Выбор тактики лечения основывался на данных экстренной фиброгастроскопии, с помощью которой устанавливали локализацию и тяжесть кровотечения по шкале J. Forrest. Лечение начинали в условиях отделения интенсивной терапии с обязательным эндоскопическим контролем «по программе». В экстренном порядке оперировано 5,9% больных, в срочном порядке — 16,4% пациентов от всех поступивших с кровотечением. В отсроченном и плановом порядке оперативное лечение проведено у 21,7% больных. Послеоперационная летальность составила 3,8%. Осложнения после операции имели место у 12,2% больных.

По результатам исследования сделан вывод, что в лечении язвенных гастродуоденальных кровотечений следует придерживаться индивидуальной активно-выжидательной тактики, основанной на соматическом состоянии пациента, длительности язвенного анамнеза и локализации язвы, наличии эпизодов гастродуоденального кровотечения в прошлом, а также интенсивности кровотечения (по J. Forrest) и эффективности консервативного гемостаза.

^ язвенная болезнь желудка и двенадцатиперстной кишки, неварикозное кровотечение, хирургическое лечение.

Ulcerative gastroduodenal bleedings remain the actual problem of emergency surgery because of quite frequency and high mortality. The analysis of treatment results in 782 patients was conducted. There were 239 patients with gastric ulcers, 488 patients with duodenal ulcers, 37 patients with combined ulcers and 18 patients with bleeding peptic ulcers of gastroenteranastomosis.
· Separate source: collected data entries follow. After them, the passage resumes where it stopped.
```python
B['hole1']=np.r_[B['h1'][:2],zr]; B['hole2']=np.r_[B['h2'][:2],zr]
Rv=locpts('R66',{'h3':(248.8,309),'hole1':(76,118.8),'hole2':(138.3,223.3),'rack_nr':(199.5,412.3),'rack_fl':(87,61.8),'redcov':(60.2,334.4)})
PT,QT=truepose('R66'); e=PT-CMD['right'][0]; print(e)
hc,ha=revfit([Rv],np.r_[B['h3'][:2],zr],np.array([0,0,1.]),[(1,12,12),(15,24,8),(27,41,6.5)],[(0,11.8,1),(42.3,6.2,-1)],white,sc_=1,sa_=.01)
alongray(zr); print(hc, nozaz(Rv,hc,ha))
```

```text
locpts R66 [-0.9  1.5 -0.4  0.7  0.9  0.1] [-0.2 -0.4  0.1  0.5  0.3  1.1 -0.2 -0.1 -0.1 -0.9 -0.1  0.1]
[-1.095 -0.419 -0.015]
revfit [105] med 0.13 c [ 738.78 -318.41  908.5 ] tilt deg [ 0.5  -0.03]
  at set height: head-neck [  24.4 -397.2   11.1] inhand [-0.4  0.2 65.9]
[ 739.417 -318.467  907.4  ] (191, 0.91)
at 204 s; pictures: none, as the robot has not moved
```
The choice of surgical policy was based on emergency fibrogastroscopy findings. According to these findings the locality and severity of bleeding were defined using J. Forrest scale. The treatment began in intensive care with obligatory endoscopic control “by the program”. Emergency operations were performed in 5,9% cases and urgent operations were performed in 16.4% cases of all
patients who suffered with bleeding. There were 21,7% patients with operative treatment in remote and planned order. Postoperative mortality was 3,8%. Postoperative complications were in 12,2% patients.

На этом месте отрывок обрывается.